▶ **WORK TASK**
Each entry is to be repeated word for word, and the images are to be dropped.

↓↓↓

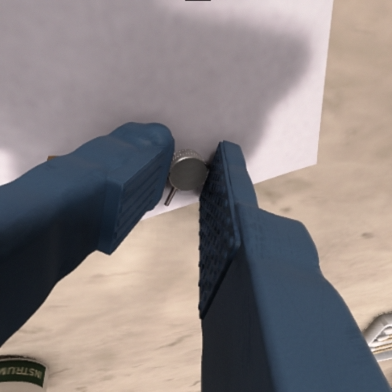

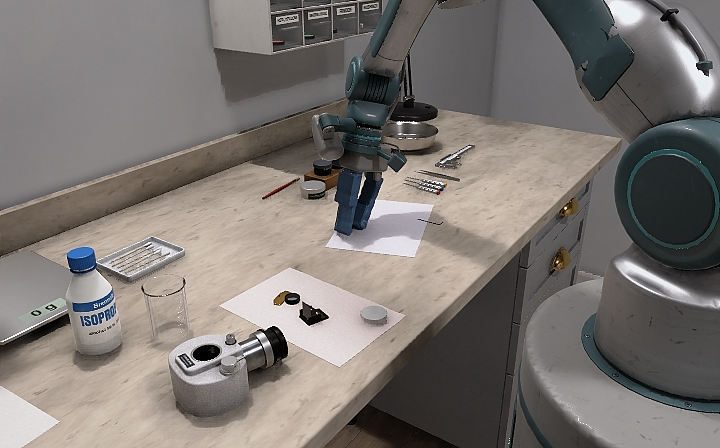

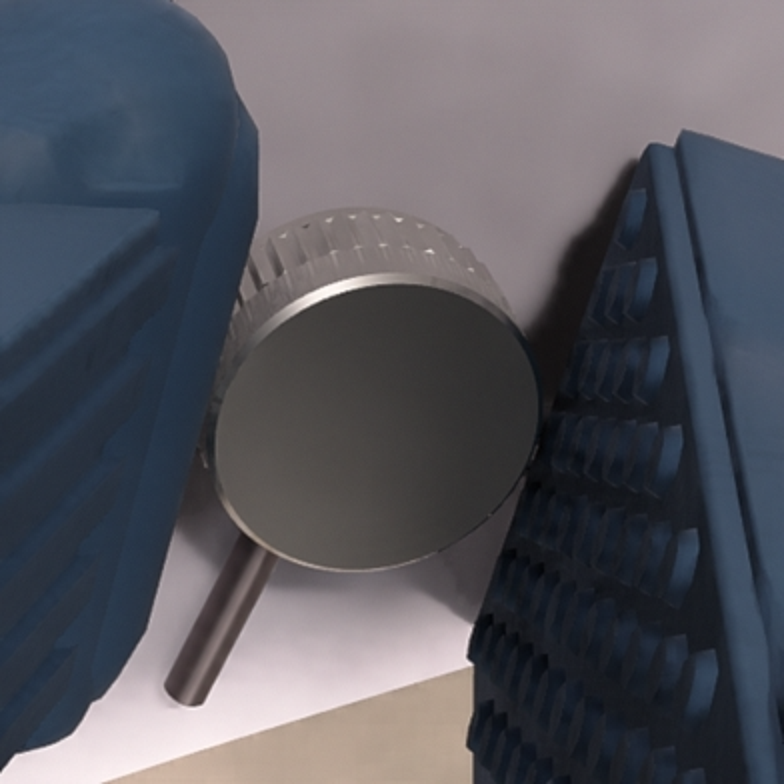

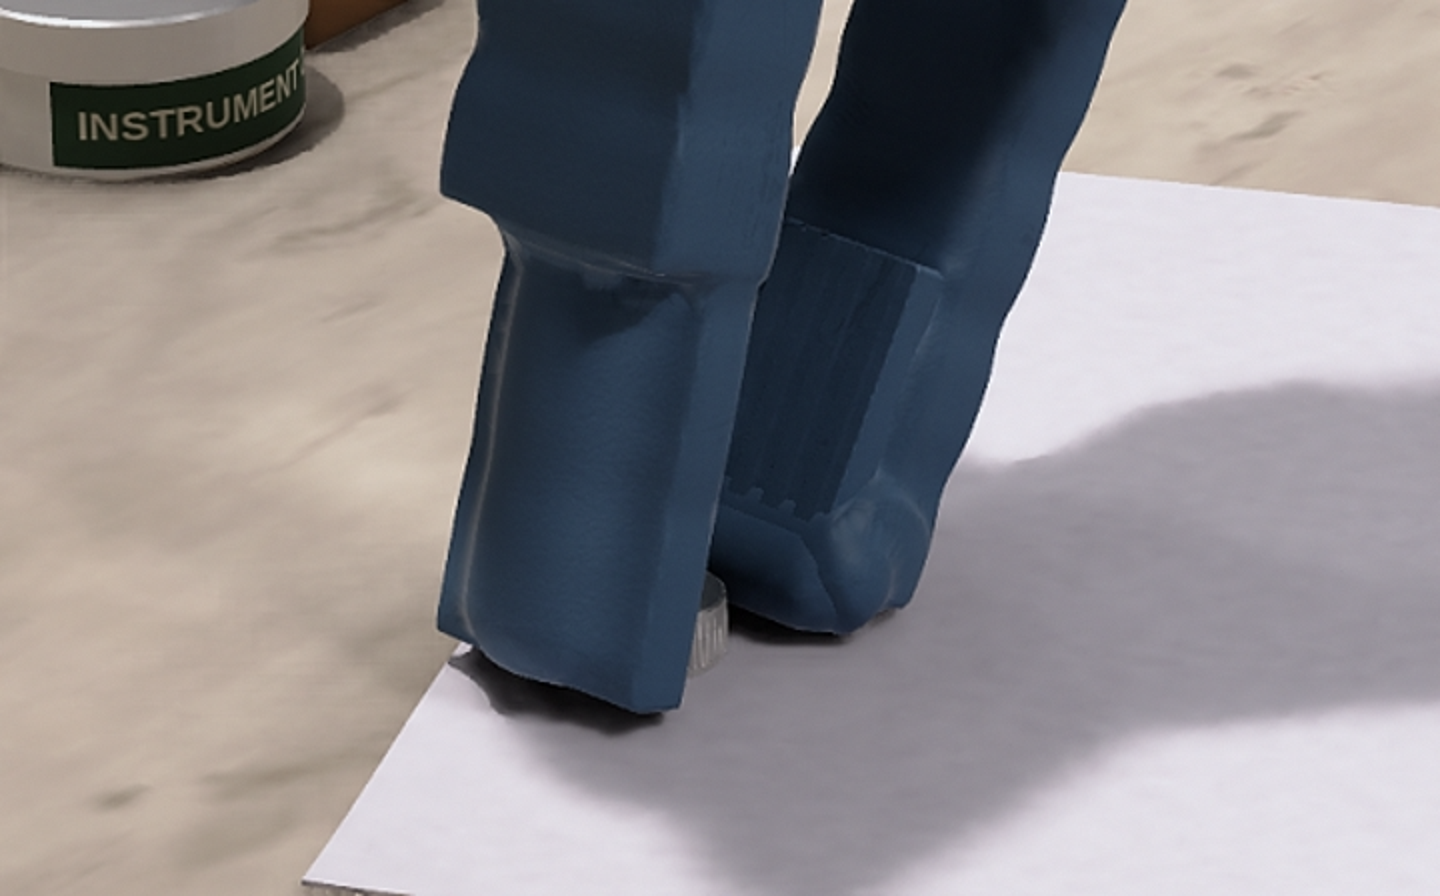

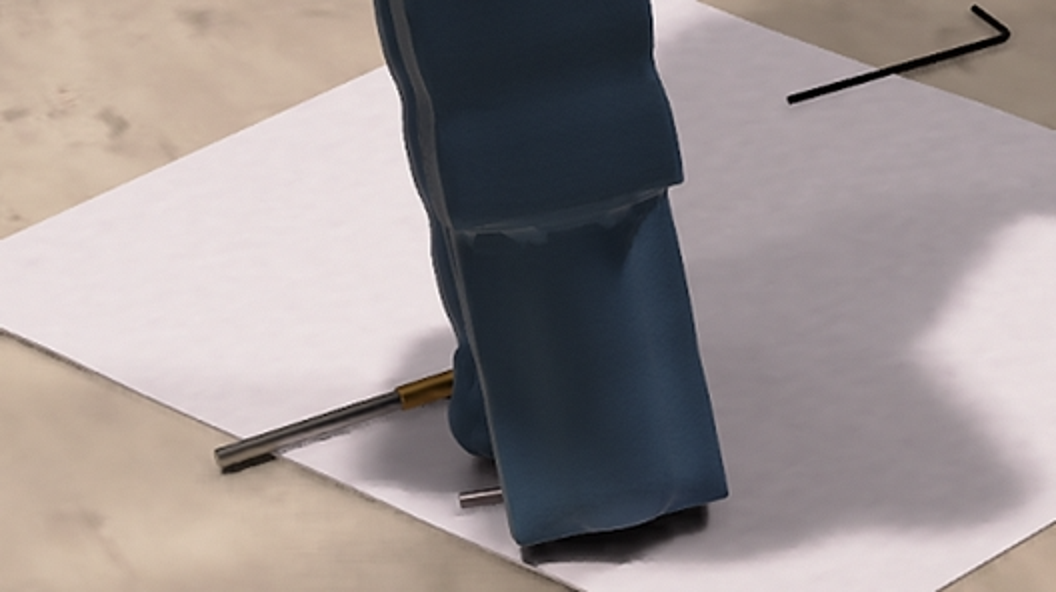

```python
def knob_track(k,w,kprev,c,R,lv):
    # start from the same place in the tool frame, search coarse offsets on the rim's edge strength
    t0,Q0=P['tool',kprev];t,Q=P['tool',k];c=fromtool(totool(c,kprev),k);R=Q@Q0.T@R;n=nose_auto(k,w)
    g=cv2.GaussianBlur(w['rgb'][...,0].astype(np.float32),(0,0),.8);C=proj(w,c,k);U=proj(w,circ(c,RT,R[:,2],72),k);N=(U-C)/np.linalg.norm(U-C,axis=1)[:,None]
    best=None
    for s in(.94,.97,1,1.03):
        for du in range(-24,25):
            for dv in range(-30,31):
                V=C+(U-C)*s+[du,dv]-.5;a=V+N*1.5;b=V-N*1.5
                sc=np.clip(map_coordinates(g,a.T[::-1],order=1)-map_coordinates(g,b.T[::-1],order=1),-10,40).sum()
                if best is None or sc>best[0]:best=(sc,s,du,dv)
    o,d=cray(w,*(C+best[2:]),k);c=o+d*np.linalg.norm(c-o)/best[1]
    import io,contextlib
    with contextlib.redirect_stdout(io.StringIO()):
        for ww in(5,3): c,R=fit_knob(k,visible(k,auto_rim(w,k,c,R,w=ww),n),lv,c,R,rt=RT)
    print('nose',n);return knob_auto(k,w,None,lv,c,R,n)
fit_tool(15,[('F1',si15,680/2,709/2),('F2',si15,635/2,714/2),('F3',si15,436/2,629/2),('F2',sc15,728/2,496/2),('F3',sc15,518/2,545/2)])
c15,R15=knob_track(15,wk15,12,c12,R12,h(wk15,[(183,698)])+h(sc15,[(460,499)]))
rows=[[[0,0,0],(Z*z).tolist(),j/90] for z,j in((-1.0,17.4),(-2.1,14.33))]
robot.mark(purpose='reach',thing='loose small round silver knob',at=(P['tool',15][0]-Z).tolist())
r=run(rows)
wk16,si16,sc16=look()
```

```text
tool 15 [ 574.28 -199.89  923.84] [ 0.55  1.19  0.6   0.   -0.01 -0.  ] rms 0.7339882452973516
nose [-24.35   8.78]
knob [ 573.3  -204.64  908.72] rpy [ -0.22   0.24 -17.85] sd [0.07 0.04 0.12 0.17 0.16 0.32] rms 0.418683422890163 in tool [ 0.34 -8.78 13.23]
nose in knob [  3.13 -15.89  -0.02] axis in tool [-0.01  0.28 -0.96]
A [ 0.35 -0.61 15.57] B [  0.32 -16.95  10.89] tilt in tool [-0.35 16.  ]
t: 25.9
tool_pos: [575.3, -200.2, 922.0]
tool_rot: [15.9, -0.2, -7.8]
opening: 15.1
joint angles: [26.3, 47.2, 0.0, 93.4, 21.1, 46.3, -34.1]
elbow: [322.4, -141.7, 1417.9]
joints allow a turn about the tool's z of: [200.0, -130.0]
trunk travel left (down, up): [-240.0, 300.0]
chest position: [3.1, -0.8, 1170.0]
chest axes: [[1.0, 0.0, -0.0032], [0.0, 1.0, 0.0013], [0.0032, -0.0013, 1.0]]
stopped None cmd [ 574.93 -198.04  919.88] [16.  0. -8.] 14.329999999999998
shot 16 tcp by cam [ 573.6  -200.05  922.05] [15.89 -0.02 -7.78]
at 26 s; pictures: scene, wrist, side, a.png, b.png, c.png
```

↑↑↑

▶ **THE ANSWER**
```python
def knob_track(k,w,kprev,c,R,lv):
    # start from the same place in the tool frame, search coarse offsets on the rim's edge strength
    t0,Q0=P['tool',kprev];t,Q=P['tool',k];c=fromtool(totool(c,kprev),k);R=Q@Q0.T@R;n=nose_auto(k,w)
    g=cv2.GaussianBlur(w['rgb'][...,0].astype(np.float32),(0,0),.8);C=proj(w,c,k);U=proj(w,circ(c,RT,R[:,2],72),k);N=(U-C)/np.linalg.norm(U-C,axis=1)[:,None]
    best=None
    for s in(.94,.97,1,1.03):
        for du in range(-24,25):
            for dv in range(-30,31):
                V=C+(U-C)*s+[du,dv]-.5;a=V+N*1.5;b=V-N*1.5
                sc=np.clip(map_coordinates(g,a.T[::-1],order=1)-map_coordinates(g,b.T[::-1],order=1),-10,40).sum()
                if best is None or sc>best[0]:best=(sc,s,du,dv)
    o,d=cray(w,*(C+best[2:]),k);c=o+d*np.linalg.norm(c-o)/best[1]
    import io,contextlib
    with contextlib.redirect_stdout(io.StringIO()):
        for ww in(5,3): c,R=fit_knob(k,visible(k,auto_rim(w,k,c,R,w=ww),n),lv,c,R,rt=RT)
    print('nose',n);return knob_auto(k,w,None,lv,c,R,n)
fit_tool(15,[('F1',si15,680/2,709/2),('F2',si15,635/2,714/2),('F3',si15,436/2,629/2),('F2',sc15,728/2,496/2),('F3',sc15,518/2,545/2)])
c15,R15=knob_track(15,wk15,12,c12,R12,h(wk15,[(183,698)])+h(sc15,[(460,499)]))
rows=[[[0,0,0],(Z*z).tolist(),j/90] for z,j in((-1.0,17.4),(-2.1,14.33))]
robot.mark(purpose='reach',thing='loose small round silver knob',at=(P['tool',15][0]-Z).tolist())
r=run(rows)
wk16,si16,sc16=look()
```

```text
tool 15 [ 574.28 -199.89  923.84] [ 0.55  1.19  0.6   0.   -0.01 -0.  ] rms 0.7339882452973516
nose [-24.35   8.78]
knob [ 573.3  -204.64  908.72] rpy [ -0.22   0.24 -17.85] sd [0.07 0.04 0.12 0.17 0.16 0.32] rms 0.418683422890163 in tool [ 0.34 -8.78 13.23]
nose in knob [  3.13 -15.89  -0.02] axis in tool [-0.01  0.28 -0.96]
A [ 0.35 -0.61 15.57] B [  0.32 -16.95  10.89] tilt in tool [-0.35 16.  ]
t: 25.9
tool_pos: [575.3, -200.2, 922.0]
tool_rot: [15.9, -0.2, -7.8]
opening: 15.1
joint angles: [26.3, 47.2, 0.0, 93.4, 21.1, 46.3, -34.1]
elbow: [322.4, -141.7, 1417.9]
joints allow a turn about the tool's z of: [200.0, -130.0]
trunk travel left (down, up): [-240.0, 300.0]
chest position: [3.1, -0.8, 1170.0]
chest axes: [[1.0, 0.0, -0.0032], [0.0, 1.0, 0.0013], [0.0032, -0.0013, 1.0]]
stopped None cmd [ 574.93 -198.04  919.88] [16.  0. -8.] 14.329999999999998
shot 16 tcp by cam [ 573.6  -200.05  922.05] [15.89 -0.02 -7.78]
at 26 s; pictures: scene, wrist, side, a.png, b.png, c.png
```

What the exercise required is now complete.